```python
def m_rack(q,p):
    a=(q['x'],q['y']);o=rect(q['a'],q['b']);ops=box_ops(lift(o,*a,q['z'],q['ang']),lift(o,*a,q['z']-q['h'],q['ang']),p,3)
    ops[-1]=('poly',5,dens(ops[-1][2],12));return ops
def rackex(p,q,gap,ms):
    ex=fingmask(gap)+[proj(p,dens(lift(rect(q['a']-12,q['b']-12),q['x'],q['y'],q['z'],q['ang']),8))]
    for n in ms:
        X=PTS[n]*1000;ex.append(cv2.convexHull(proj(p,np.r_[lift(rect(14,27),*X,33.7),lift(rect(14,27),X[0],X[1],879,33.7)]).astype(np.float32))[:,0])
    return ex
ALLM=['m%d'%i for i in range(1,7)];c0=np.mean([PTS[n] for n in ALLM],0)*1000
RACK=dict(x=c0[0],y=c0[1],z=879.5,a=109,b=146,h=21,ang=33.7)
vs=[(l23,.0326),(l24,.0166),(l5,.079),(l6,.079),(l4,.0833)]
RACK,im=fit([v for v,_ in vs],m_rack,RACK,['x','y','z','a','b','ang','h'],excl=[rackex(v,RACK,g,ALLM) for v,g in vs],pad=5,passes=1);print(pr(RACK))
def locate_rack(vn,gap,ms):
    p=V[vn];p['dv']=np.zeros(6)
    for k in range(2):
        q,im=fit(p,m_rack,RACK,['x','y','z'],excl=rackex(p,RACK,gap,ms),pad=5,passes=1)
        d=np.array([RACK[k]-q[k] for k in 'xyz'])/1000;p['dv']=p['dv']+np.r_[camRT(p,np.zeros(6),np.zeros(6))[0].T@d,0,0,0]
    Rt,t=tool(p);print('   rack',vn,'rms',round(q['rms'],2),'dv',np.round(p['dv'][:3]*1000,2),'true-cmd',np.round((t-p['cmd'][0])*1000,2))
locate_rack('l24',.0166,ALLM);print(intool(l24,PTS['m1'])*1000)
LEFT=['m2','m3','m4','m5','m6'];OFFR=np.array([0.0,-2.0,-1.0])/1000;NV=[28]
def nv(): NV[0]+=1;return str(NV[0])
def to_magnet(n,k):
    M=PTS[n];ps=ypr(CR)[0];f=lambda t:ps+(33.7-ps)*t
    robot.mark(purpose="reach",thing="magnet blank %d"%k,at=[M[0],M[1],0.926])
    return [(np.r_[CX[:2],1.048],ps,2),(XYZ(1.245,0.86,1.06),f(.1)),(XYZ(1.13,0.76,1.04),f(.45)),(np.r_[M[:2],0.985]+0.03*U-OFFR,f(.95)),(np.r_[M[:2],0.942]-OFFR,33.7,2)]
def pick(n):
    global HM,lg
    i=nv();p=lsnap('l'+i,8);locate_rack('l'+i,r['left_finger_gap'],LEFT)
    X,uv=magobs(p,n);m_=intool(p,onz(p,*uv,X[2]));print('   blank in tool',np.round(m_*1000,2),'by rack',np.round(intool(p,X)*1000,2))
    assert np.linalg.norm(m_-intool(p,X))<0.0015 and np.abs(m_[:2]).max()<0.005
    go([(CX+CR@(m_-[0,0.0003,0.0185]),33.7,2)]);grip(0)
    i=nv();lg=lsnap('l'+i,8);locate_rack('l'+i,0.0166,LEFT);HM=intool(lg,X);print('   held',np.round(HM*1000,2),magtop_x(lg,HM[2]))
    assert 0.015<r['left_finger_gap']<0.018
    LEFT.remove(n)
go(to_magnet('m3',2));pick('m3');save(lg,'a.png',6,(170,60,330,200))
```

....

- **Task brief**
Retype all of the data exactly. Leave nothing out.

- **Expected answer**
```python
def m_rack(q,p):
    a=(q['x'],q['y']);o=rect(q['a'],q['b']);ops=box_ops(lift(o,*a,q['z'],q['ang']),lift(o,*a,q['z']-q['h'],q['ang']),p,3)
    ops[-1]=('poly',5,dens(ops[-1][2],12));return ops
def rackex(p,q,gap,ms):
    ex=fingmask(gap)+[proj(p,dens(lift(rect(q['a']-12,q['b']-12),q['x'],q['y'],q['z'],q['ang']),8))]
    for n in ms:
        X=PTS[n]*1000;ex.append(cv2.convexHull(proj(p,np.r_[lift(rect(14,27),*X,33.7),lift(rect(14,27),X[0],X[1],879,33.7)]).astype(np.float32))[:,0])
    return ex
ALLM=['m%d'%i for i in range(1,7)];c0=np.mean([PTS[n] for n in ALLM],0)*1000
RACK=dict(x=c0[0],y=c0[1],z=879.5,a=109,b=146,h=21,ang=33.7)
vs=[(l23,.0326),(l24,.0166),(l5,.079),(l6,.079),(l4,.0833)]
RACK,im=fit([v for v,_ in vs],m_rack,RACK,['x','y','z','a','b','ang','h'],excl=[rackex(v,RACK,g,ALLM) for v,g in vs],pad=5,passes=1);print(pr(RACK))
def locate_rack(vn,gap,ms):
    p=V[vn];p['dv']=np.zeros(6)
    for k in range(2):
        q,im=fit(p,m_rack,RACK,['x','y','z'],excl=rackex(p,RACK,gap,ms),pad=5,passes=1)
        d=np.array([RACK[k]-q[k] for k in 'xyz'])/1000;p['dv']=p['dv']+np.r_[camRT(p,np.zeros(6),np.zeros(6))[0].T@d,0,0,0]
    Rt,t=tool(p);print('   rack',vn,'rms',round(q['rms'],2),'dv',np.round(p['dv'][:3]*1000,2),'true-cmd',np.round((t-p['cmd'][0])*1000,2))
locate_rack('l24',.0166,ALLM);print(intool(l24,PTS['m1'])*1000)
LEFT=['m2','m3','m4','m5','m6'];OFFR=np.array([0.0,-2.0,-1.0])/1000;NV=[28]
def nv(): NV[0]+=1;return str(NV[0])
def to_magnet(n,k):
    M=PTS[n];ps=ypr(CR)[0];f=lambda t:ps+(33.7-ps)*t
    robot.mark(purpose="reach",thing="magnet blank %d"%k,at=[M[0],M[1],0.926])
    return [(np.r_[CX[:2],1.048],ps,2),(XYZ(1.245,0.86,1.06),f(.1)),(XYZ(1.13,0.76,1.04),f(.45)),(np.r_[M[:2],0.985]+0.03*U-OFFR,f(.95)),(np.r_[M[:2],0.942]-OFFR,33.7,2)]
def pick(n):
    global HM,lg
    i=nv();p=lsnap('l'+i,8);locate_rack('l'+i,r['left_finger_gap'],LEFT)
    X,uv=magobs(p,n);m_=intool(p,onz(p,*uv,X[2]));print('   blank in tool',np.round(m_*1000,2),'by rack',np.round(intool(p,X)*1000,2))
    assert np.linalg.norm(m_-intool(p,X))<0.0015 and np.abs(m_[:2]).max()<0.005
    go([(CX+CR@(m_-[0,0.0003,0.0185]),33.7,2)]);grip(0)
    i=nv();lg=lsnap('l'+i,8);locate_rack('l'+i,0.0166,LEFT);HM=intool(lg,X);print('   held',np.round(HM*1000,2),magtop_x(lg,HM[2]))
    assert 0.015<r['left_finger_gap']<0.018
    LEFT.remove(n)
go(to_magnet('m3',2));pick('m3');save(lg,'a.png',6,(170,60,330,200))
```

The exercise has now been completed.